I can thus wrap my list comprehension into a function, and pass the function to “usecols”, as follows:

def columns_wanted_filter(column_name):
    return column_name.startswith(('job_role',
                                   'edu_level',
                                   'primary_proglang'))

df = pd.read_csv(filename,
                usecols=columns_wanted_filter,
                low_memory=False)

Doing this assigns a data frame to “df” that contains only the columns that are of interest to us. If and when we want to add other columns, or modify the way in which we select columns, I can just change my function.

And yes, I could use a “lambda” here, and in some cases that might be easiest and shortest. But I’ve shied away from lambda over the last few years, in part because (in my experience) they’re harder for beginner Python developers to understand. And yes, lambda tends to be common in Pandas, and you can’t ignore it completely when using Pandas — but if I can reduce its use, I will.

We end up with a data frame with 58,538 rows and 62 columns. That’s still a lot of columns (and not a small number of rows), but it’s certainly better than what we had before.

How many people took the survey?

This seems, at first glance, like an easy question to answer: We just need to check how many rows are in our data frame.

But wait: What’s the fastest, best, and easiest way to do that?

It might be tempting to use the “count” method on our data frame — or, perhaps, on one of the columns in our data frame. However, “count” only counts the number of non-NA (and non-NaN) values that are there. Which means that if you choose a column that contains a lot of NA values, you’ll get a completely wrong answer.

Moreover, calling “count” means that you’re invoking a method, which is generally going to be kind of slow.

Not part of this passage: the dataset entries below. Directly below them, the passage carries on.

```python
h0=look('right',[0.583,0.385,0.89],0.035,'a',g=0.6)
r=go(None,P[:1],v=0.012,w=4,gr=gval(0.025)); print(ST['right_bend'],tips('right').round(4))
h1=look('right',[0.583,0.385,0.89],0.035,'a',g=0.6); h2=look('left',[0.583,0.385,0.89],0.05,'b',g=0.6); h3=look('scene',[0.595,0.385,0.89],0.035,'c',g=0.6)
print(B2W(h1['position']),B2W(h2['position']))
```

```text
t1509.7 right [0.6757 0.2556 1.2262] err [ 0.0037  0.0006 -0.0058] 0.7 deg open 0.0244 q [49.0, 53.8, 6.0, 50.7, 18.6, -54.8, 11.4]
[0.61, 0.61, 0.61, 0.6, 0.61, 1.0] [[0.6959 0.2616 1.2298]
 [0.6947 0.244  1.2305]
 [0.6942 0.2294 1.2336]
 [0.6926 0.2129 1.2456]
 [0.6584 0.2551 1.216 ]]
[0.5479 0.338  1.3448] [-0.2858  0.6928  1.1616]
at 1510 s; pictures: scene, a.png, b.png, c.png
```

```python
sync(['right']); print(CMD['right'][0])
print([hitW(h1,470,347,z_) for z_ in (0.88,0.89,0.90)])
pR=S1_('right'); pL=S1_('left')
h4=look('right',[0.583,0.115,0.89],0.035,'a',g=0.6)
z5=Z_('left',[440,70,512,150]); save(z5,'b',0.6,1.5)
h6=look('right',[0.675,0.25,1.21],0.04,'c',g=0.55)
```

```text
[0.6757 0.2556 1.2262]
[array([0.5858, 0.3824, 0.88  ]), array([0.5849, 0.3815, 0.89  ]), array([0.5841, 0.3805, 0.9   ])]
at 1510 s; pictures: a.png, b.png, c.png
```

That said, let’s see what kind of answer we can get, and how long it takes to run using the “timeit” magic method in Jupyter:

%timeit df.count()

The result that I get is:

64.6 ms ± 6.14 ms per loop (mean ± std. dev. of 7 runs, 10 loops each)

In other words, “timeit” ran this code 10 times, and found that on average, it took 64.6 ms to run. That' might sound pretty fast, but maybe there’s a faster way.

What if I run it on a single column? Let’s try the first one:

%timeit df[df.columns[0]].count()

How long did that take?

1.28 ms ± 86.2 µs per loop (mean ± std. dev. of 7 runs, 1,000 loops each)

That’s a lot faster… but maybe we can get it faster still?

One alternative would be to get the shape of our data frame. The “shape” attribute returns a two-element tuple, in which the first (at index 0) contains the number of rows, and the second (at index 1) contains the number of columns. I could thus say:

df.shape[0]

This will give me the right answer, but will it be any faster than running “count”? Let’s find out:

%timeit df.shape[0]

Running that results in:

433 ns ± 22.8 ns per loop (mean ± std. dev. of 7 runs, 1,000,000 loops each)

Wow. Just to remind you, there are 1,000,000 (yes, 1 million) ns in 1 ms. So… yeah, using “shape” is a lot faster than calculating “count” on a single column.

But maybe we can get it to run faster yet?

For example, what if I just run “len” — yes, the standard Python “len” function — on our data frame? How long will that take?

%timeit len(df)

The output:

267 ns ± 8.07 ns per loop (mean ± std. dev. of 7 runs, 1,000,000 loops each)

In other words, using “len” on the data frame takes about half as long as retrieving the result from “shape”.

I was long under the impression that this was the best we could do. But then someone told me about an even faster technique, and I decided to try it: We could run “len” on df.index. That is, we retrieve the index from our data frame, and then calculate the length of that index object:

%timeit len(df.index)

And how long does that take?

173 ns ± 2.62 ns per loop (mean ± std. dev. of 7 runs, 10,000,000 loops each)

In other words: There are a number of ways to find out how many rows are in our data frame. They’ll all give us the same results. But if you want to count the rows, you’re best off invoking “len” on the data frame’s index.